Не зря говорят, что откровенность хуже воровства. Да, король бы такого вояку давно под криксрехт отдал, а то расстрелял бы перед строем для пущего научения, а наши – глаза отводят и делают вид, что так надо. Стало быть, что им нужно – дело или одна видимость? Или еще какой-нибудь интерес имеется? И главное, кого боятся? А здесь отвечу, не скрою – друг дружку боятся и будущего нашего, чего скрывать, совершенно непредсказуемого. И никто из членов высокочтимой Военной Конференции, попади он в те же щи, лучшего бы не удумал. И сие им прекрасно известно, тоже не скроем. Наоборот, милёночки наши рады были прямо-таки несусветно – пущай генерал-фельдмаршал, бедовая голова, за всех отдувается, позорится. А если вдруг вывезет растяпу Пресвятая Богородица, то и тут не пропали бы, примазались за здорово живешь. Вообще, чужие заслуги – самая лакомая пища.
И ведь случилось – вышли из леса полки королевские с утра пораньше, никого не спросившись, и сразу в бой, как обухом по голове. Чуть всю армию в капусту не порубили драгуны прусские, загнали в болото, как овец. Если бы резерв вдруг по своей воле в бой не ринулся, через лес и обоз собственный продравшись, тут бы досрочный конец православному воинству и настал. Могли в одночасье закончить войну на том поле туманном, да спаслись, неведомо как, и даже с честью, канонаду праздничную в столице объявили, перебудили народ светлой ночью. Говорят иные, гаубицы-де выручили секретные. Не знаю, пушки-то, они сами не стреляют.
Только все ж командир-то наш после этого палку чуток перегнул со своими фортелями, марш-бросками взад-вперед да скороспелым отходом на квартиры зимние. Видать, настропалил его кто ложно. Дескать, плоха матушка донельзя, день ото дня ожидаем страшного. Особо еще великий князь – ох, не радовался победе нежданной, а ходил мрачнее мрачного, как съел какой сморчок грустный да горький. Ну, решил тут фельдмаршал играть в большой политик, брать крупный банк – и опростоволосился. Благодетельница жива-живехонька, а он – под суд и в крепость. За трусость и неисполнение. Получилось, всем на удивление, почти как при государе-отце: виноват – ответь. Оно, правда, верно, в каземат подземный и за меньшие вины угодить можно, так что зарекаться от того негоже, все под богом ходим. И хучь, конечно, злорадствовать – грех, а все же скажу – поделом. Жалко, видный он из себя был, и не совсем на голову барабанистый, а все равно – поделом.
3
Генри Уилсон, во всех отношениях почтенный,
но вовсе не старый коммерсант, британский подданный и младший компаньон
торгового дома «Сазерби, Брекенридж и Уилсон», был человеком обстоятельным, но
немного ленивым. Этот грех он за собой знал и наедине с собственной совестью
признавал даже, что сия склонность, совсем незначительных размеров и заметная
только наметанному английскому оку, была, скорее всего, обязана его долгому
петербургскому сидению и тому, что сидение это ему с годами начинало нравиться.

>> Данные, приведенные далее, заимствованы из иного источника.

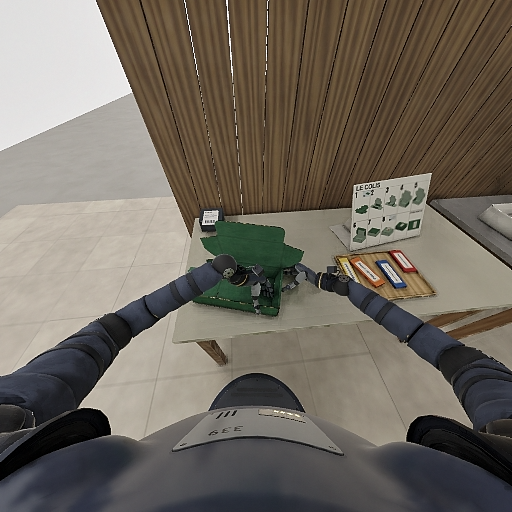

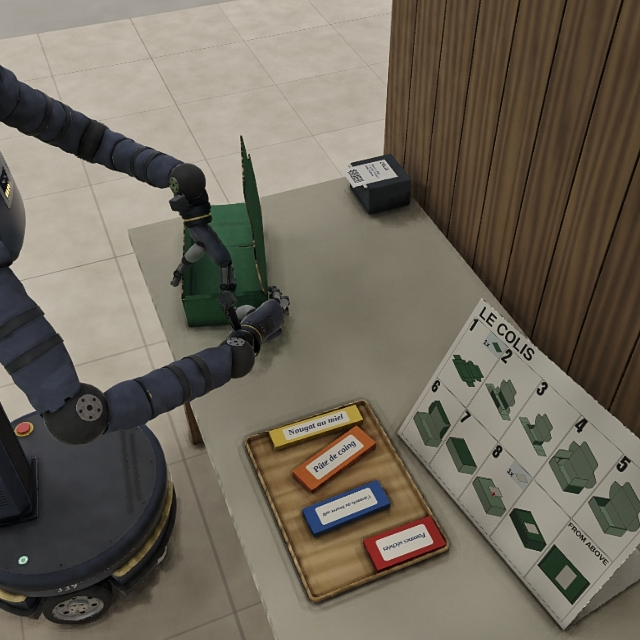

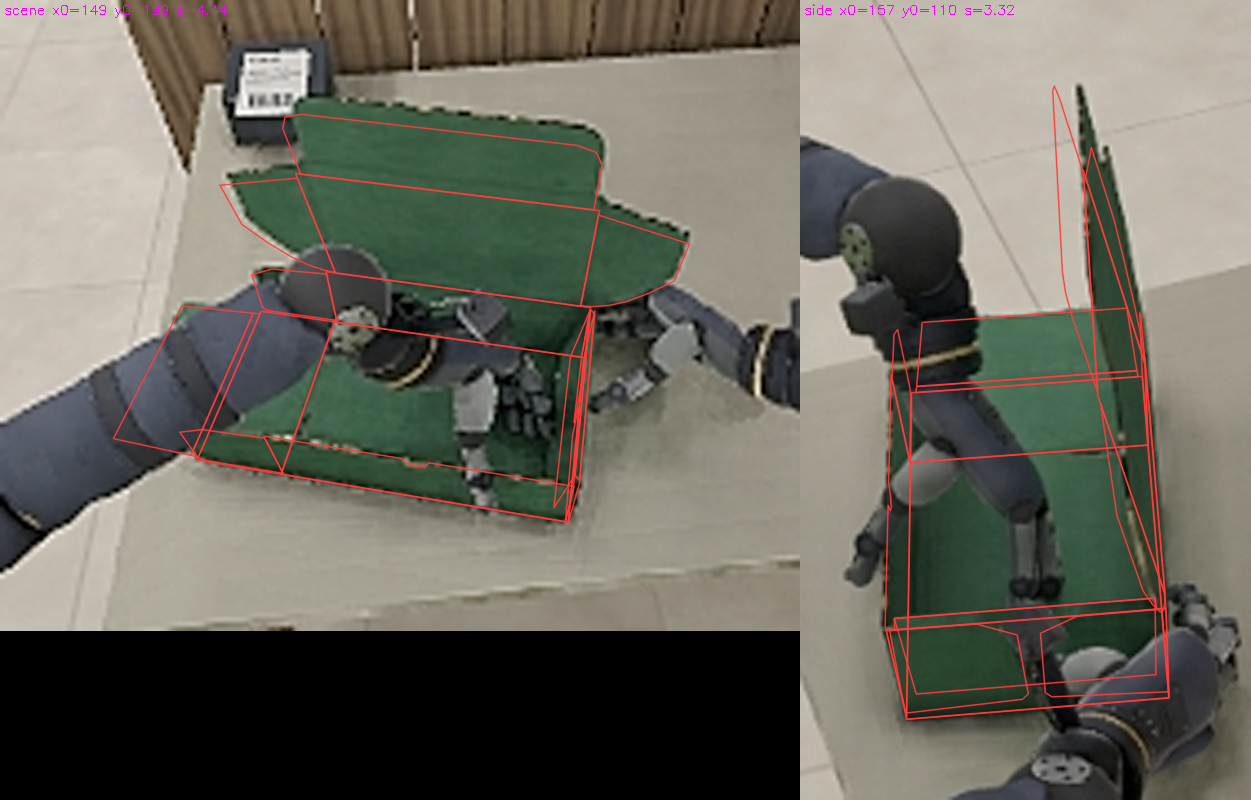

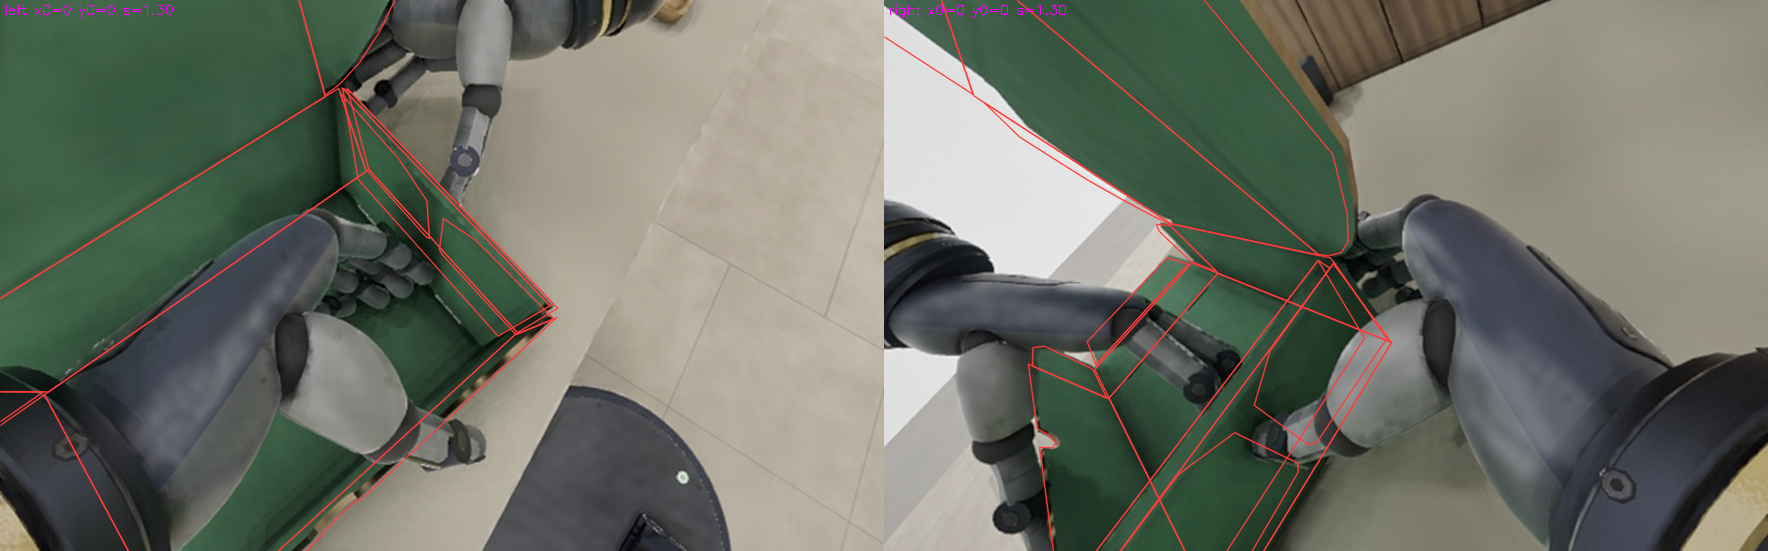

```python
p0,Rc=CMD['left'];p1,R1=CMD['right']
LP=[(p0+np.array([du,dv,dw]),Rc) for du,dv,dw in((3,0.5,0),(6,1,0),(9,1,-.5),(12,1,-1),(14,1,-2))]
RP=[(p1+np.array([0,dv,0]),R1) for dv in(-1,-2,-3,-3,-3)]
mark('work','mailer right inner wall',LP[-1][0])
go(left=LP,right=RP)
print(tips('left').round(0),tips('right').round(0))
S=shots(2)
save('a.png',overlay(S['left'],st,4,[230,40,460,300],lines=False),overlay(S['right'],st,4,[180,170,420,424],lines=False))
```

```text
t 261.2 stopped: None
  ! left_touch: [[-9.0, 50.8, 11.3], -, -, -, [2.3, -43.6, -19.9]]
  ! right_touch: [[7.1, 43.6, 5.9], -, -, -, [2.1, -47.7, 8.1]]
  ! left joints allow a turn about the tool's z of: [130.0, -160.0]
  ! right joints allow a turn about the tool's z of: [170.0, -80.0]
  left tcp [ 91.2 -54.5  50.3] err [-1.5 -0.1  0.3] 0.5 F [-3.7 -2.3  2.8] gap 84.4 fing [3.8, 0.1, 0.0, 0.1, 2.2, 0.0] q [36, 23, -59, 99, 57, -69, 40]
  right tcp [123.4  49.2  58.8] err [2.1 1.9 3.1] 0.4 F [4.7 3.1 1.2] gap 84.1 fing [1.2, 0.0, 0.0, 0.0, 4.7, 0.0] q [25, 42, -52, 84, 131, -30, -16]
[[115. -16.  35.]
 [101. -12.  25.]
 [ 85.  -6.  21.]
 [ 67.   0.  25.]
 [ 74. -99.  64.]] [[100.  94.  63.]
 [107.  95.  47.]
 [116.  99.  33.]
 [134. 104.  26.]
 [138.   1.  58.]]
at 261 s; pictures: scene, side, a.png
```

На фоне остальных петербургских коммерсантов, а в особенности самих русских, он
мог почитаться за неустанного трудягу – и вправду, успевал много больше, чем
любой, даже как-то негоже употребить здесь такое слово, «делец». Если честно,
то большинство конкурентов этого названия не заслуживали. В сонном, вечно
темном и продрогшем городе сэр Генри был почти чемпион. Даже если работал в
день всего лишь часов пять-шесть. «А больше, – то и дело повторял он про себя,
– и не нужно. Вредно для здоровья, портит баланс внутренних гуморов. А главное,
в этой стране подобное поведение совершенно бесполезно. Непродуктивно [sic]. Деятельность разумного человека должна
продлевать его жизнь, а не укорачивать. Поэтому самое важное – в любую погоду
ходить на прогулки и не злоупотреблять алкоголем. Соблюдать гигиену, следить за
отоплением и не менять любовниц слишком часто – это нервно, хлопотно и
обременительно с финансовой точки зрения. И здоровье тоже может пострадать,
Нельзя не признать, что умозаключения достойного мистера Уилсона были логичны, обоснованы и подкреплены серьезной доказательной и экспериментальной базой. И сам прекрасный сэр это отлично знал, отчего находился в полной гармонии с собственной персоной. К сожалению, того же нельзя было сказать об окружающем его мире, с неприятной закономерностью порождавшем одну напасть за другой. Вот и сегодня пронесся очередной и, как уверяли уже несколько человек, полностью достоверный слух о тяжелой болезни императрицы. Последствия такой болезни могли радикально изменить несколько пошатнувшееся в последнее время политическое положение британских подданных в Петербурге.